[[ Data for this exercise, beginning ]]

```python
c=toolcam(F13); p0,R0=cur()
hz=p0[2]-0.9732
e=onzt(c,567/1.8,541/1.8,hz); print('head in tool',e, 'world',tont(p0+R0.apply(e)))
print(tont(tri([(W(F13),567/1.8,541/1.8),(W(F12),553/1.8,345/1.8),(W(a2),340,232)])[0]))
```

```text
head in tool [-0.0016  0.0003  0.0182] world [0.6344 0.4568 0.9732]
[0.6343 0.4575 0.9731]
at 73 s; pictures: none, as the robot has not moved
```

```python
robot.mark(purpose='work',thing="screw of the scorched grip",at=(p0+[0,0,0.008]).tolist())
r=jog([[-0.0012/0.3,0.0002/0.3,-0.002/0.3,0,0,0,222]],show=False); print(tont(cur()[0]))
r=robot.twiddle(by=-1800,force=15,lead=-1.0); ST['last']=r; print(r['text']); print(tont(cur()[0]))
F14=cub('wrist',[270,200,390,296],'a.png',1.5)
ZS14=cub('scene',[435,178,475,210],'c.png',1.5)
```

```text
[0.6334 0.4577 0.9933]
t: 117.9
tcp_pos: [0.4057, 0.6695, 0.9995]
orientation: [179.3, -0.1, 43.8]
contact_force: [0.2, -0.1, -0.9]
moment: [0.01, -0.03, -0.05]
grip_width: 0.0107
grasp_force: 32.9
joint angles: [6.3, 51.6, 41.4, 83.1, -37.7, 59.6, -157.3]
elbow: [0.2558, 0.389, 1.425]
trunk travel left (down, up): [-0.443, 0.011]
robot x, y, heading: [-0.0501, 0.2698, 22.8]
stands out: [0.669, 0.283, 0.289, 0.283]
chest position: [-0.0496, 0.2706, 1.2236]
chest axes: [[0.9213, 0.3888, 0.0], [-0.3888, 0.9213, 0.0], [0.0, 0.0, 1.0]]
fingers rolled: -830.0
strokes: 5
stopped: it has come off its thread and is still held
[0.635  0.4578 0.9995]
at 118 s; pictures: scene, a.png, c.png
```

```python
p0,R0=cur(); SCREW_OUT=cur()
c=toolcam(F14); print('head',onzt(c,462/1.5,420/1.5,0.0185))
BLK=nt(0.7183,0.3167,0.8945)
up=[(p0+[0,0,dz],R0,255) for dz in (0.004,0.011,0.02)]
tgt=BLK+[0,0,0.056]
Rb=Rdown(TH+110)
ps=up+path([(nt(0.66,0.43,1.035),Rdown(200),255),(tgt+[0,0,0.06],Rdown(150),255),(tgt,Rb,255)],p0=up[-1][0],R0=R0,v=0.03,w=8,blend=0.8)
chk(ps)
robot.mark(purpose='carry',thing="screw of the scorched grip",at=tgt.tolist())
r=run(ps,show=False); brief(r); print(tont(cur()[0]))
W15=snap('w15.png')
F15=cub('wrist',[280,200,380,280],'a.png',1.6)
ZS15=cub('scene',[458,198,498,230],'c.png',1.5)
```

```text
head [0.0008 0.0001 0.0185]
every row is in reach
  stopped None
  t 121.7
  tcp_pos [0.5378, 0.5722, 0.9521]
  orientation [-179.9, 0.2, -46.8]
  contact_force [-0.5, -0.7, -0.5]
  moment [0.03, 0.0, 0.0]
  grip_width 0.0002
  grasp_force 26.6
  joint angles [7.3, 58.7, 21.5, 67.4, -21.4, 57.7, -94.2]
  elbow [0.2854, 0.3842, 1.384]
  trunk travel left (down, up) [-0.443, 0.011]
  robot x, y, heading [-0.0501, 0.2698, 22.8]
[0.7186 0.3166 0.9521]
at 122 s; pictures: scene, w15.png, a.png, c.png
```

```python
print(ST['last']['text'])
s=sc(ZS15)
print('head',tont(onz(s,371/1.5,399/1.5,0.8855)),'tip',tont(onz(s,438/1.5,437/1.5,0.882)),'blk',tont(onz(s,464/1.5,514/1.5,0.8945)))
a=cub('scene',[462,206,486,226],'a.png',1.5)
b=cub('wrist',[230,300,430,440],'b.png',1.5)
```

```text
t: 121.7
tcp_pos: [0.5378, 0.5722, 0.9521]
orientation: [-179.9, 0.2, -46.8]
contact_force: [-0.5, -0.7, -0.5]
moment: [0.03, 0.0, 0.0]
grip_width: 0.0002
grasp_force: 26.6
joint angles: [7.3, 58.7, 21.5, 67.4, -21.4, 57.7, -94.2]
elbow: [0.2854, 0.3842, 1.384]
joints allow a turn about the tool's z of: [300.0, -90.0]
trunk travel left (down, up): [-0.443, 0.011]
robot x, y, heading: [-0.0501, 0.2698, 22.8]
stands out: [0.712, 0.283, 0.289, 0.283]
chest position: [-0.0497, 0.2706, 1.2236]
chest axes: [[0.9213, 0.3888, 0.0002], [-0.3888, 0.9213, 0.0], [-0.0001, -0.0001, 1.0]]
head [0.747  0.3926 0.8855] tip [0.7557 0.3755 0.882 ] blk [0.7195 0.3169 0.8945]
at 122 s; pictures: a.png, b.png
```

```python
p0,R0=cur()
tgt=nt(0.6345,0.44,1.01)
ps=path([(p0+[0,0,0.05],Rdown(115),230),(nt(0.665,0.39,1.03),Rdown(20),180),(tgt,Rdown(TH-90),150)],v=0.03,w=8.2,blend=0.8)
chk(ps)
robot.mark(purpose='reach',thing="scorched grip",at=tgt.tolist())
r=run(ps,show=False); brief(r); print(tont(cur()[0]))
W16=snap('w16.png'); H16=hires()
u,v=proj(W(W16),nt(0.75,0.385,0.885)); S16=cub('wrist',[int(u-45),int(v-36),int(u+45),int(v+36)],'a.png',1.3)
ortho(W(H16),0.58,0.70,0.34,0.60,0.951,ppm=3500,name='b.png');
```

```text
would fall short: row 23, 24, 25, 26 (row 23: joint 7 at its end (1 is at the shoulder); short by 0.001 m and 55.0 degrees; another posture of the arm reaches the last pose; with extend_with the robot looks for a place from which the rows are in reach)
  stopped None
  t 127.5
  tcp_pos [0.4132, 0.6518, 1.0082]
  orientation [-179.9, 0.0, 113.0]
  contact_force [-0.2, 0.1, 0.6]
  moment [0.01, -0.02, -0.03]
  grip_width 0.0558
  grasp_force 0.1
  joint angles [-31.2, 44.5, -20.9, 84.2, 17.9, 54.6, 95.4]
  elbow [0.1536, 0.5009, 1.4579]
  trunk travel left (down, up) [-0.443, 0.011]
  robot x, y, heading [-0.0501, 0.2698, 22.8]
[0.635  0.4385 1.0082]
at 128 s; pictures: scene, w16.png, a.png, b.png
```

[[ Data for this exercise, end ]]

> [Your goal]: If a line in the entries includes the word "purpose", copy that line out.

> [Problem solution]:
robot.mark(purpose='work',thing="screw of the scorched grip",at=(p0+[0,0,0.008]).tolist())
robot.mark(purpose='carry',thing="screw of the scorched grip",at=tgt.tolist())
robot.mark(purpose='reach',thing="scorched grip",at=tgt.tolist())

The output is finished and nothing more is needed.